DIA DE FINADOS



Esteve algum tempo em oração frente à laje fria, sob a qual jazia a sua mãe, enterrada há apenas dois meses. Depois benzeu-se e olhou o céu. O dia estava lindo, o sol brilhando sem uma nuvem a incomodar. A temperatura, primaveril, era pouco usual em pleno outono.
Procurou com o olhar um banco e andou uma centena de metros até se sentar num que se encontrava parcialmente à sombra. Manteve-se distraído, contemplando as pessoas que passavam com braçados de flores, com o intuito de homenagear os seus entes falecidos e ali repousando na sua última morada.
Passado algum tempo, uma senhora sentou-se na outra extremidade do banco, que olhando de soslaio percebeu ser bastante idosa. Mirou-a melhor e constatou os antigos traços de beleza da juventude, alguma altivez e grande aprumo no vestuário, sóbrio e elegante. O cabelo, branco como a neve, estava muito bem penteado, preso na nuca e o vestido que envergava, preto, tinha uma capa por cima, azul escura, rendada, complementando o traje como agasalho.
Ela percebeu o olhar e também o fixou, acabando por sorrir, um sorriso empático que o fez corresponder com um outro sorriso, menos aberto, pois o coração não lho permitia.
- Tem aqui algum parente próximo?
- Sim, o meu Herberto, o meu saudoso marido, repousa aqui há dez anos. E você?
- Eu tenho aqui a minha mãe, faleceu em Agosto passado.
- Pois... Vê-se que sentiu muito essa perda...

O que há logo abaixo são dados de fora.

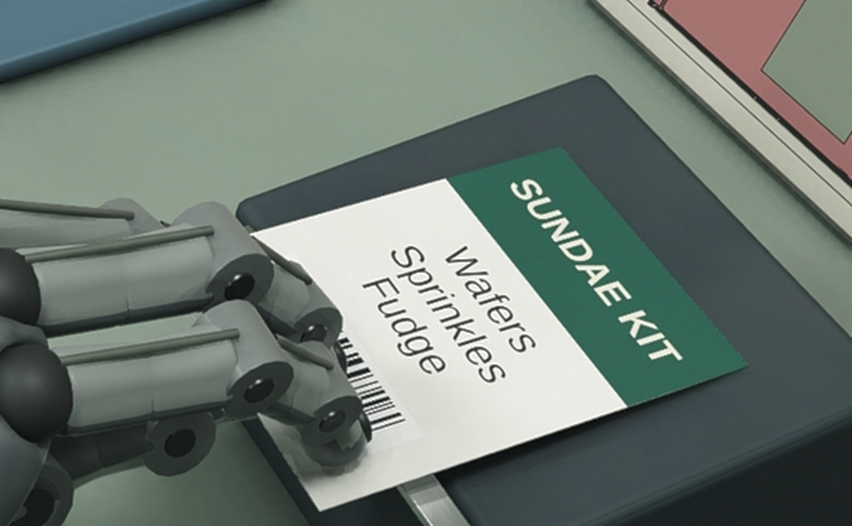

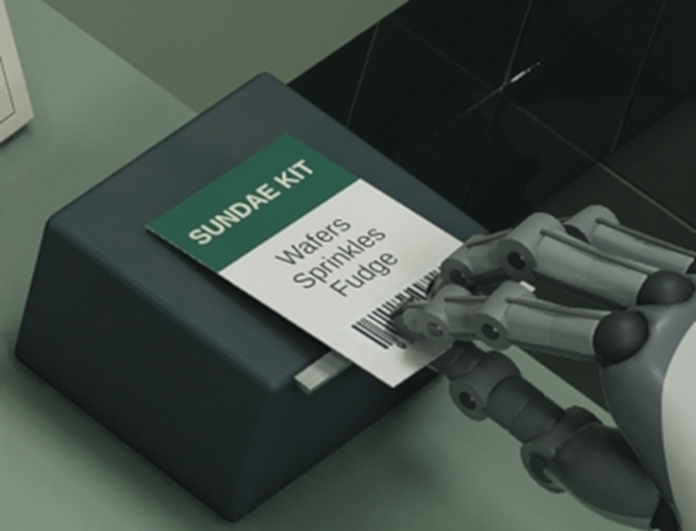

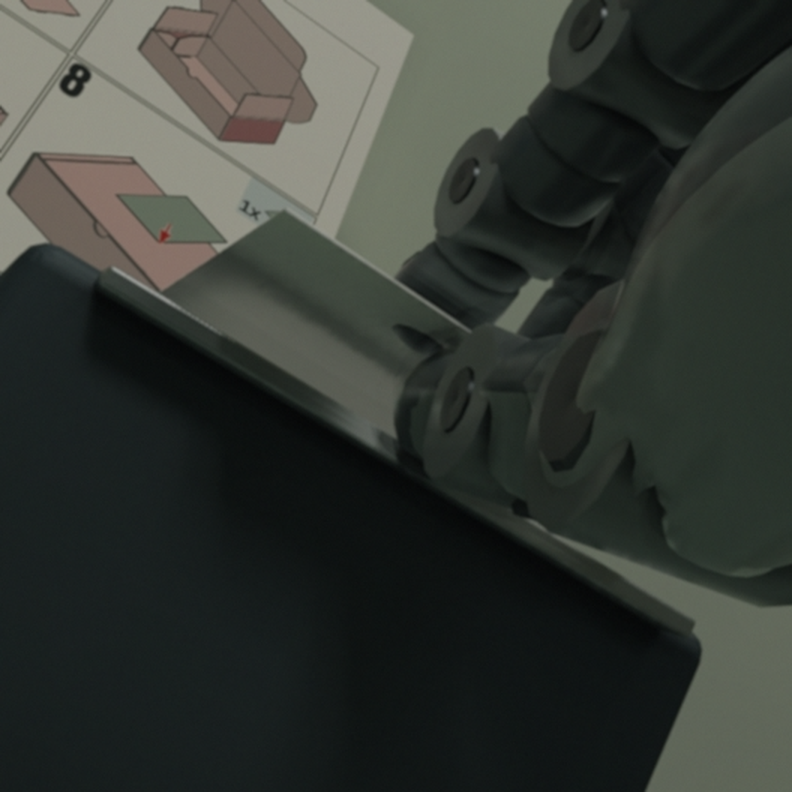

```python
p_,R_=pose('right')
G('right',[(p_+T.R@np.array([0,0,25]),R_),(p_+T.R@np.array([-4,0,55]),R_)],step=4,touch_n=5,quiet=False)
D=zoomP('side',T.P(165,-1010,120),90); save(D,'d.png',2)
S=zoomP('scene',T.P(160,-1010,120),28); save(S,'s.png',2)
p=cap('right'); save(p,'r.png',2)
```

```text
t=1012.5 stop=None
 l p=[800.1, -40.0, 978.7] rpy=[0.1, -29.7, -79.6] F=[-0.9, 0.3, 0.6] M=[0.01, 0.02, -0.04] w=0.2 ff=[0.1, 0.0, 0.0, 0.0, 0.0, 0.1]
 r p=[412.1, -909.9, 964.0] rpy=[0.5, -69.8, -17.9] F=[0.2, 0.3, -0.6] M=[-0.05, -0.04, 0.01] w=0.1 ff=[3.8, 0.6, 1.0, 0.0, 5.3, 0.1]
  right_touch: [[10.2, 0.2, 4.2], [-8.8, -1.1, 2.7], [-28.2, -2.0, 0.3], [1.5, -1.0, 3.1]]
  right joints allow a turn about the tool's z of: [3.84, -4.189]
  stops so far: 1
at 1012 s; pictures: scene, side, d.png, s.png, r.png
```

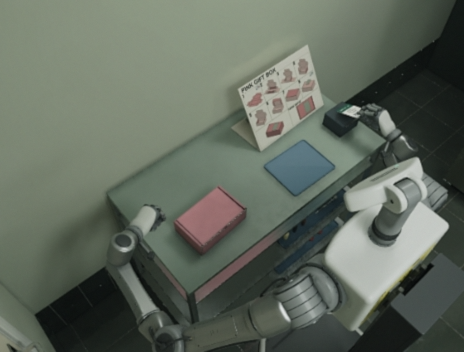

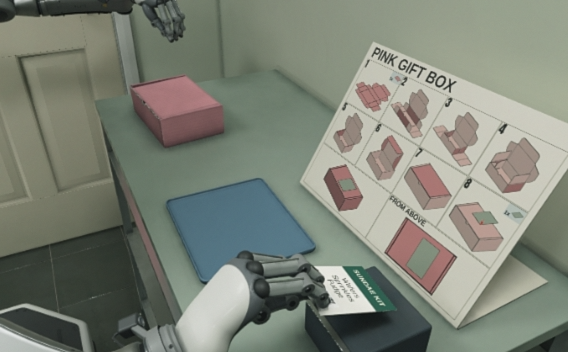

- Sim, há muito tempo que estava habituado a ela, aos seus humores, ao seu carinho, a sua terna dedicação de toda uma vida.
- Eu sei o que isso é... Agora vivo sozinha, só tenho um filho como parente mais chegado, o resto da família está espalhado pelo país.
Suspirou e limpou uma lágrima.
- Então, mas a senhora não está só, ainda tem o seu filho...
Ela fungou num lenço e depois respondeu: - Sim, tenho, eu vivo com ele e com a mulher, não tenho netos, mas percebo que já estou sendo um fardo. - Suspirou. - Já falou em colocar-me num lar. O objetivo dele, imediato, é que eu ponha tudo em seu nome. Mas isso não faço! Vai ter paciência e esperar que eu morra! Ainda tenha a cabeça no sítio, não faço um disparate desses! - Fungou de novo, depois suspirou - A velhice é triste...
- Entendo-a...
- Possivelmente o senhor acha que eu estou senil, sou uma velha já com um pé na cova, mas apesar dos meus oitenta e dois anos ainda tomo nota das minhas contas, dos meus rendimentos, dos meus extratos bancários! - Disse, energicamente.
- Claro que não, percebo pelo seu discurso que está perfeitamente lucida, por enquanto não precisa desse tipo de apoio. Tem empregada?
- Sim, tenho uma todas as manhãs. Cara e não presta para nada, passo a vida a chamar-lhe a atenção... Hoje em dia são "podres como barro", preguiçosas e não sabem fazer nada...
Ele sorriu. O mau humor dela vinha constantemente ao de cima. Talvez fosse a revolta perante a idade e a consciência das crescentes limitações naturais, algo com que lidaria mais tarde ou mais cedo.
Ela entretanto olhou para o relógio e suspirou uma vez mais, levantando-se um pouco a custo:- São horas de me chegar ao almoço...
Ele levantou-se rapidamente e caminhou ao lado dela até que na longa subida para a saída, ladeada de jazigos de diferentes formas e volumes, constatou que ela caminhava com alguma dificuldade. Chegou-se mais para o seu lado e estendeu-lhe o braço.
Ela percebeu, sorriu-lhe e enfiando o braço no dele, continuou a calcorrear a ingreme subida, mas desta vez mais apoiada.
- Você é um homem bom e Deus sempre o protegerá!
- E à senhora também.
Sorriram um para o outro enquanto caminhavam sob aquele sol abençoado.